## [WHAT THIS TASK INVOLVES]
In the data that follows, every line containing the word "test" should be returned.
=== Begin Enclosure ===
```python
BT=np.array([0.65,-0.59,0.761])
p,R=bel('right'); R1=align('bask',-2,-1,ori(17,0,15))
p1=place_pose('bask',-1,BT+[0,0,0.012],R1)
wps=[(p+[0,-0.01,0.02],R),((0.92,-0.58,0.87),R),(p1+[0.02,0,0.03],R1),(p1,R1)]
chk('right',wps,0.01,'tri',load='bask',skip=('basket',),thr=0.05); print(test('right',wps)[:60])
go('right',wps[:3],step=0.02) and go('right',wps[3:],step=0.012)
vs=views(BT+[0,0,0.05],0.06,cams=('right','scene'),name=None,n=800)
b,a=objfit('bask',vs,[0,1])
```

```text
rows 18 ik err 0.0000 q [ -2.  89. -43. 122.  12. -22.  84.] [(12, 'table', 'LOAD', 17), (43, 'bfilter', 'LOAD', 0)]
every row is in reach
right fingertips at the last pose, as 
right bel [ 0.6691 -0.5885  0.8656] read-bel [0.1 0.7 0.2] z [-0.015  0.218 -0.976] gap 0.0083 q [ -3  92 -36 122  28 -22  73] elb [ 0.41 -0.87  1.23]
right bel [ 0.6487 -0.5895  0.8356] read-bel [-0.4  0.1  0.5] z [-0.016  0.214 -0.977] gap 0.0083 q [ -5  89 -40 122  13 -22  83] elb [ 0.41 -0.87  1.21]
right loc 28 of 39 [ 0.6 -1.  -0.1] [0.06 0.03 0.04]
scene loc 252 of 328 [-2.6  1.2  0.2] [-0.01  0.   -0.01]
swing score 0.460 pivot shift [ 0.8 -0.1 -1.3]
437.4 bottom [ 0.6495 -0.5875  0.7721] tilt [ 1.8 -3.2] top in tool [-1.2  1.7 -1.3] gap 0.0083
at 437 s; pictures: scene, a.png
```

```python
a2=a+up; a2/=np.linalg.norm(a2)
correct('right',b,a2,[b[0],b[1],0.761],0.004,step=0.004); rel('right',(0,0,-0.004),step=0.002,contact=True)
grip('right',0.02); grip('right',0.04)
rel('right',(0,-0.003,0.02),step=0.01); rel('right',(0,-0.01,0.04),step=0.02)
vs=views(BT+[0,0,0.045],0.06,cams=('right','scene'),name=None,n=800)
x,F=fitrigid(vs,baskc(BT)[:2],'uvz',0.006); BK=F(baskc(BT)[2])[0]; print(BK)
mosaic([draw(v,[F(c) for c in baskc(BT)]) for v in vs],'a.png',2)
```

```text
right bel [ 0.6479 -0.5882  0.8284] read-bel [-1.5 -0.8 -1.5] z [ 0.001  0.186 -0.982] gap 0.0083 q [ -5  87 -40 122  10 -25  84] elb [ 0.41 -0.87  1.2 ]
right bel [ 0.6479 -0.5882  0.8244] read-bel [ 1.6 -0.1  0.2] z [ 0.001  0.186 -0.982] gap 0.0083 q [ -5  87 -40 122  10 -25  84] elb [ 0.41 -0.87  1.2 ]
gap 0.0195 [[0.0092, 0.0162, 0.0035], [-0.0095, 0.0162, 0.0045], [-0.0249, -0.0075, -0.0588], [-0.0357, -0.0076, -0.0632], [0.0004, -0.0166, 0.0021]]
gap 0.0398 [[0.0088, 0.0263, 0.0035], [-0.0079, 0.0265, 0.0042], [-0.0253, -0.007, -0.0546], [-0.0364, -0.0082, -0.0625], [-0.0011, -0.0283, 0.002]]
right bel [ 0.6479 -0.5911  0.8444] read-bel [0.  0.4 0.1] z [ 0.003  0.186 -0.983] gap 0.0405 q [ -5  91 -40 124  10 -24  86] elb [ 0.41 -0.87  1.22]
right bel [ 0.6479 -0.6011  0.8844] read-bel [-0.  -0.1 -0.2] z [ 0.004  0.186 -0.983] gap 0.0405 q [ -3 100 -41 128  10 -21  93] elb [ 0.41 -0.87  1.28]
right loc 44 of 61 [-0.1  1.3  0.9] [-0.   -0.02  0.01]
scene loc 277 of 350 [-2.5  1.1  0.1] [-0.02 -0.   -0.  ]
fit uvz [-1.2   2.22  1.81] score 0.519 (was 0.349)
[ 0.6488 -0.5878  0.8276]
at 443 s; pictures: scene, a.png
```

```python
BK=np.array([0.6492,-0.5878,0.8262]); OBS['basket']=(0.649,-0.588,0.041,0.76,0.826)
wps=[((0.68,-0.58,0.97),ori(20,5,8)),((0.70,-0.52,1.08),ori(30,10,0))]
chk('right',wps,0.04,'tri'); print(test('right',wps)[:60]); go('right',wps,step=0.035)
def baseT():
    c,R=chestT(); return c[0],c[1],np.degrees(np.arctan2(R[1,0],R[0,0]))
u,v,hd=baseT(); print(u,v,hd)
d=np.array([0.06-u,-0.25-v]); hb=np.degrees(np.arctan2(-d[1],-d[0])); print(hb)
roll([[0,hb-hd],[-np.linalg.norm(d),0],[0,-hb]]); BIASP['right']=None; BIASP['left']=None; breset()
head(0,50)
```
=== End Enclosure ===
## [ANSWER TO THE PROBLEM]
chk('right',wps,0.01,'tri',load='bask',skip=('basket',),thr=0.05); print(test('right',wps)[:60])
chk('right',wps,0.04,'tri'); print(test('right',wps)[:60]); go('right',wps,step=0.035)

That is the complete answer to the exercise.